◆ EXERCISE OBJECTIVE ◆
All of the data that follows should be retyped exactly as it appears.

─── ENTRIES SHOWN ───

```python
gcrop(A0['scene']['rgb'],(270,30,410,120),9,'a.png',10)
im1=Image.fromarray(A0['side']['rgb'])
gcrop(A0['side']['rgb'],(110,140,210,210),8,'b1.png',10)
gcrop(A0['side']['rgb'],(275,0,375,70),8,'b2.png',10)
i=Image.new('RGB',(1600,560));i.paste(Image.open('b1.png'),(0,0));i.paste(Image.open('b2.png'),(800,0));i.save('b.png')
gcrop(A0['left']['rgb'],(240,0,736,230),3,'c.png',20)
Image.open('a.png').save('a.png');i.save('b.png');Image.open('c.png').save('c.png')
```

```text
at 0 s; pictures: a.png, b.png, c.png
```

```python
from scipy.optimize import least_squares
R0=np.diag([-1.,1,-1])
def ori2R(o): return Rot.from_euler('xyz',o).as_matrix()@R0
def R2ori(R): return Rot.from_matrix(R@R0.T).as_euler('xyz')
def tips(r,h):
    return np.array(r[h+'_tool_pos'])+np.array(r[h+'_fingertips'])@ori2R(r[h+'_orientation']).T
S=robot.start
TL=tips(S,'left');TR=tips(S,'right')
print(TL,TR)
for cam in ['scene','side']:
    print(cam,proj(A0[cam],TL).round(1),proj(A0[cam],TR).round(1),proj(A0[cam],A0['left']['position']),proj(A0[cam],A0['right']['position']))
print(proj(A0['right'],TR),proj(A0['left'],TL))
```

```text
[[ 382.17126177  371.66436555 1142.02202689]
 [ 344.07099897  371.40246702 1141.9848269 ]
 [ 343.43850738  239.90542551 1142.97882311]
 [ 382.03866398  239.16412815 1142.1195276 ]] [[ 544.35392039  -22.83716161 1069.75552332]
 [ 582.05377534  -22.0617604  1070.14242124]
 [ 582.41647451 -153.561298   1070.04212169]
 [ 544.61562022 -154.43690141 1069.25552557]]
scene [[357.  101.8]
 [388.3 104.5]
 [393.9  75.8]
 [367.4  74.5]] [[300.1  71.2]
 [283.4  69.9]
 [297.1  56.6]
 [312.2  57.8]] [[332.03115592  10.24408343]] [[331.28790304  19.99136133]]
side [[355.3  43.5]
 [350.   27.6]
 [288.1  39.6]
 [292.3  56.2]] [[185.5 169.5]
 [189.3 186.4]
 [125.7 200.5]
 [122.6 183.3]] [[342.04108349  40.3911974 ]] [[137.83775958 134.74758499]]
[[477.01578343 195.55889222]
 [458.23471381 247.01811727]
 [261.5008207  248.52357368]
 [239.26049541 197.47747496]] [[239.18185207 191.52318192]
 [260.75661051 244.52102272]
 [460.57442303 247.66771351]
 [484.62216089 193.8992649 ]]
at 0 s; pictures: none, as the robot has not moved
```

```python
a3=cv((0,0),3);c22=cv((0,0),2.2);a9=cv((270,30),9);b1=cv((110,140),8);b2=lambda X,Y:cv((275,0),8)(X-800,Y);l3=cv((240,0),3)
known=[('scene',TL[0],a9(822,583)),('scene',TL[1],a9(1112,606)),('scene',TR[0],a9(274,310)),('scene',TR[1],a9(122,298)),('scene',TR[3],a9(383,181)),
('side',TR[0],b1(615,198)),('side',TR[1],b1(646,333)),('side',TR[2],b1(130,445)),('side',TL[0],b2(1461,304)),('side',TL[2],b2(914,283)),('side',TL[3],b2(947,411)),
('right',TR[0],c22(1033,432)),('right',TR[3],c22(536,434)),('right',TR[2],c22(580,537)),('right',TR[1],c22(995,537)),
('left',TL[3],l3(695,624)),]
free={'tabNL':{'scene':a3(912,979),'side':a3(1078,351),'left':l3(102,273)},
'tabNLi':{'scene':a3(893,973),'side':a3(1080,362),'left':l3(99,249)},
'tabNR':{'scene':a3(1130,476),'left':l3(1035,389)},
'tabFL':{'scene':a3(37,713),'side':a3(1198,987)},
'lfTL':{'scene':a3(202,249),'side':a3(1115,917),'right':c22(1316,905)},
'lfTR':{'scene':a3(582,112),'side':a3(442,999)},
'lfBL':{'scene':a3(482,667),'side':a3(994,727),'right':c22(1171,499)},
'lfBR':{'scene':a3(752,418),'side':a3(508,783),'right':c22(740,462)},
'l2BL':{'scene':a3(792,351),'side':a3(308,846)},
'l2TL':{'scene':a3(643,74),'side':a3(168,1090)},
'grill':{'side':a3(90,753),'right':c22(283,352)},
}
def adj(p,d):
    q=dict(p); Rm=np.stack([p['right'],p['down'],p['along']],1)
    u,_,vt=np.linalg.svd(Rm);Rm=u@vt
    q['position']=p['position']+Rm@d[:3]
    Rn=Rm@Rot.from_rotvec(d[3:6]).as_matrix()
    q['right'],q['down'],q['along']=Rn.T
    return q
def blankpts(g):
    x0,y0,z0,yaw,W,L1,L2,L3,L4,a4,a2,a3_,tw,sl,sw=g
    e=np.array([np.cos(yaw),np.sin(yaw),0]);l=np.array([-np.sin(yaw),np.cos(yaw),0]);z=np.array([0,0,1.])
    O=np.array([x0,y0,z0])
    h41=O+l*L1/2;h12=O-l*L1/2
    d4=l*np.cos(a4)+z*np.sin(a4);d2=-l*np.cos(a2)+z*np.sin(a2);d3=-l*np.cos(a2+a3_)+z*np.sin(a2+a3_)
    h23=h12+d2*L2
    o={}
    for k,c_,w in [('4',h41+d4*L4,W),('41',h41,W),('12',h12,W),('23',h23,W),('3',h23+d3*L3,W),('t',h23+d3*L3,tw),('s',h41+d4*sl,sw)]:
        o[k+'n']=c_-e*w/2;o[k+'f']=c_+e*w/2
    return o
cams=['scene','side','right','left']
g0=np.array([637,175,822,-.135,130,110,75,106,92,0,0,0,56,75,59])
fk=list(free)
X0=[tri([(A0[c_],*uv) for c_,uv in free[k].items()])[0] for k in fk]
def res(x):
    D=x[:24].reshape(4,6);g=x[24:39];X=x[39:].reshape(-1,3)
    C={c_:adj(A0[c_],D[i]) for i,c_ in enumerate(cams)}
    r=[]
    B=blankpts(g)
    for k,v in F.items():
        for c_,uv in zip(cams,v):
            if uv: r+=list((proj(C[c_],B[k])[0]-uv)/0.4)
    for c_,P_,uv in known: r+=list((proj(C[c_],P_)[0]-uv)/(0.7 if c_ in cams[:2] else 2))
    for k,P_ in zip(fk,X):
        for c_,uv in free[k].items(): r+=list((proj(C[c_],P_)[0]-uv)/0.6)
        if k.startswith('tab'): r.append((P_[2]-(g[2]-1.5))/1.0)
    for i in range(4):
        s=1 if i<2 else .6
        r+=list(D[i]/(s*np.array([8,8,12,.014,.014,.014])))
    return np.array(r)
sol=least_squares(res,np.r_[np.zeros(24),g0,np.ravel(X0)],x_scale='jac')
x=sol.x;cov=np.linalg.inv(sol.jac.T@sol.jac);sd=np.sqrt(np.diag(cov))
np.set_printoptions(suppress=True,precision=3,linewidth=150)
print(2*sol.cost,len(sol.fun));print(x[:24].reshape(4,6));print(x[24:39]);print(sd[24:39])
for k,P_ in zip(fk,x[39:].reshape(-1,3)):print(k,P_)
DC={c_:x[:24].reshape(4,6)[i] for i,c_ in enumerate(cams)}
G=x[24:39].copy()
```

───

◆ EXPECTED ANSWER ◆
```python
gcrop(A0['scene']['rgb'],(270,30,410,120),9,'a.png',10)
im1=Image.fromarray(A0['side']['rgb'])
gcrop(A0['side']['rgb'],(110,140,210,210),8,'b1.png',10)
gcrop(A0['side']['rgb'],(275,0,375,70),8,'b2.png',10)
i=Image.new('RGB',(1600,560));i.paste(Image.open('b1.png'),(0,0));i.paste(Image.open('b2.png'),(800,0));i.save('b.png')
gcrop(A0['left']['rgb'],(240,0,736,230),3,'c.png',20)
Image.open('a.png').save('a.png');i.save('b.png');Image.open('c.png').save('c.png')
```

```text
at 0 s; pictures: a.png, b.png, c.png
```

```python
from scipy.optimize import least_squares
R0=np.diag([-1.,1,-1])
def ori2R(o): return Rot.from_euler('xyz',o).as_matrix()@R0
def R2ori(R): return Rot.from_matrix(R@R0.T).as_euler('xyz')
def tips(r,h):
    return np.array(r[h+'_tool_pos'])+np.array(r[h+'_fingertips'])@ori2R(r[h+'_orientation']).T
S=robot.start
TL=tips(S,'left');TR=tips(S,'right')
print(TL,TR)
for cam in ['scene','side']:
    print(cam,proj(A0[cam],TL).round(1),proj(A0[cam],TR).round(1),proj(A0[cam],A0['left']['position']),proj(A0[cam],A0['right']['position']))
print(proj(A0['right'],TR),proj(A0['left'],TL))
```

```text
[[ 382.17126177  371.66436555 1142.02202689]
 [ 344.07099897  371.40246702 1141.9848269 ]
 [ 343.43850738  239.90542551 1142.97882311]
 [ 382.03866398  239.16412815 1142.1195276 ]] [[ 544.35392039  -22.83716161 1069.75552332]
 [ 582.05377534  -22.0617604  1070.14242124]
 [ 582.41647451 -153.561298   1070.04212169]
 [ 544.61562022 -154.43690141 1069.25552557]]
scene [[357.  101.8]
 [388.3 104.5]
 [393.9  75.8]
 [367.4  74.5]] [[300.1  71.2]
 [283.4  69.9]
 [297.1  56.6]
 [312.2  57.8]] [[332.03115592  10.24408343]] [[331.28790304  19.99136133]]
side [[355.3  43.5]
 [350.   27.6]
 [288.1  39.6]
 [292.3  56.2]] [[185.5 169.5]
 [189.3 186.4]
 [125.7 200.5]
 [122.6 183.3]] [[342.04108349  40.3911974 ]] [[137.83775958 134.74758499]]
[[477.01578343 195.55889222]
 [458.23471381 247.01811727]
 [261.5008207  248.52357368]
 [239.26049541 197.47747496]] [[239.18185207 191.52318192]
 [260.75661051 244.52102272]
 [460.57442303 247.66771351]
 [484.62216089 193.8992649 ]]
at 0 s; pictures: none, as the robot has not moved
```

```python
a3=cv((0,0),3);c22=cv((0,0),2.2);a9=cv((270,30),9);b1=cv((110,140),8);b2=lambda X,Y:cv((275,0),8)(X-800,Y);l3=cv((240,0),3)
known=[('scene',TL[0],a9(822,583)),('scene',TL[1],a9(1112,606)),('scene',TR[0],a9(274,310)),('scene',TR[1],a9(122,298)),('scene',TR[3],a9(383,181)),
('side',TR[0],b1(615,198)),('side',TR[1],b1(646,333)),('side',TR[2],b1(130,445)),('side',TL[0],b2(1461,304)),('side',TL[2],b2(914,283)),('side',TL[3],b2(947,411)),
('right',TR[0],c22(1033,432)),('right',TR[3],c22(536,434)),('right',TR[2],c22(580,537)),('right',TR[1],c22(995,537)),
('left',TL[3],l3(695,624)),]
free={'tabNL':{'scene':a3(912,979),'side':a3(1078,351),'left':l3(102,273)},
'tabNLi':{'scene':a3(893,973),'side':a3(1080,362),'left':l3(99,249)},
'tabNR':{'scene':a3(1130,476),'left':l3(1035,389)},
'tabFL':{'scene':a3(37,713),'side':a3(1198,987)},
'lfTL':{'scene':a3(202,249),'side':a3(1115,917),'right':c22(1316,905)},
'lfTR':{'scene':a3(582,112),'side':a3(442,999)},
'lfBL':{'scene':a3(482,667),'side':a3(994,727),'right':c22(1171,499)},
'lfBR':{'scene':a3(752,418),'side':a3(508,783),'right':c22(740,462)},
'l2BL':{'scene':a3(792,351),'side':a3(308,846)},
'l2TL':{'scene':a3(643,74),'side':a3(168,1090)},
'grill':{'side':a3(90,753),'right':c22(283,352)},
}
def adj(p,d):
    q=dict(p); Rm=np.stack([p['right'],p['down'],p['along']],1)
    u,_,vt=np.linalg.svd(Rm);Rm=u@vt
    q['position']=p['position']+Rm@d[:3]
    Rn=Rm@Rot.from_rotvec(d[3:6]).as_matrix()
    q['right'],q['down'],q['along']=Rn.T
    return q
def blankpts(g):
    x0,y0,z0,yaw,W,L1,L2,L3,L4,a4,a2,a3_,tw,sl,sw=g
    e=np.array([np.cos(yaw),np.sin(yaw),0]);l=np.array([-np.sin(yaw),np.cos(yaw),0]);z=np.array([0,0,1.])
    O=np.array([x0,y0,z0])
    h41=O+l*L1/2;h12=O-l*L1/2
    d4=l*np.cos(a4)+z*np.sin(a4);d2=-l*np.cos(a2)+z*np.sin(a2);d3=-l*np.cos(a2+a3_)+z*np.sin(a2+a3_)
    h23=h12+d2*L2
    o={}
    for k,c_,w in [('4',h41+d4*L4,W),('41',h41,W),('12',h12,W),('23',h23,W),('3',h23+d3*L3,W),('t',h23+d3*L3,tw),('s',h41+d4*sl,sw)]:
        o[k+'n']=c_-e*w/2;o[k+'f']=c_+e*w/2
    return o
cams=['scene','side','right','left']
g0=np.array([637,175,822,-.135,130,110,75,106,92,0,0,0,56,75,59])
fk=list(free)
X0=[tri([(A0[c_],*uv) for c_,uv in free[k].items()])[0] for k in fk]
def res(x):
    D=x[:24].reshape(4,6);g=x[24:39];X=x[39:].reshape(-1,3)
    C={c_:adj(A0[c_],D[i]) for i,c_ in enumerate(cams)}
    r=[]
    B=blankpts(g)
    for k,v in F.items():
        for c_,uv in zip(cams,v):
            if uv: r+=list((proj(C[c_],B[k])[0]-uv)/0.4)
    for c_,P_,uv in known: r+=list((proj(C[c_],P_)[0]-uv)/(0.7 if c_ in cams[:2] else 2))
    for k,P_ in zip(fk,X):
        for c_,uv in free[k].items(): r+=list((proj(C[c_],P_)[0]-uv)/0.6)
        if k.startswith('tab'): r.append((P_[2]-(g[2]-1.5))/1.0)
    for i in range(4):
        s=1 if i<2 else .6
        r+=list(D[i]/(s*np.array([8,8,12,.014,.014,.014])))
    return np.array(r)
sol=least_squares(res,np.r_[np.zeros(24),g0,np.ravel(X0)],x_scale='jac')
x=sol.x;cov=np.linalg.inv(sol.jac.T@sol.jac);sd=np.sqrt(np.diag(cov))
np.set_printoptions(suppress=True,precision=3,linewidth=150)
print(2*sol.cost,len(sol.fun));print(x[:24].reshape(4,6));print(x[24:39]);print(sd[24:39])
for k,P_ in zip(fk,x[39:].reshape(-1,3)):print(k,P_)
DC={c_:x[:24].reshape(4,6)[i] for i,c_ in enumerate(cams)}
G=x[24:39].copy()
```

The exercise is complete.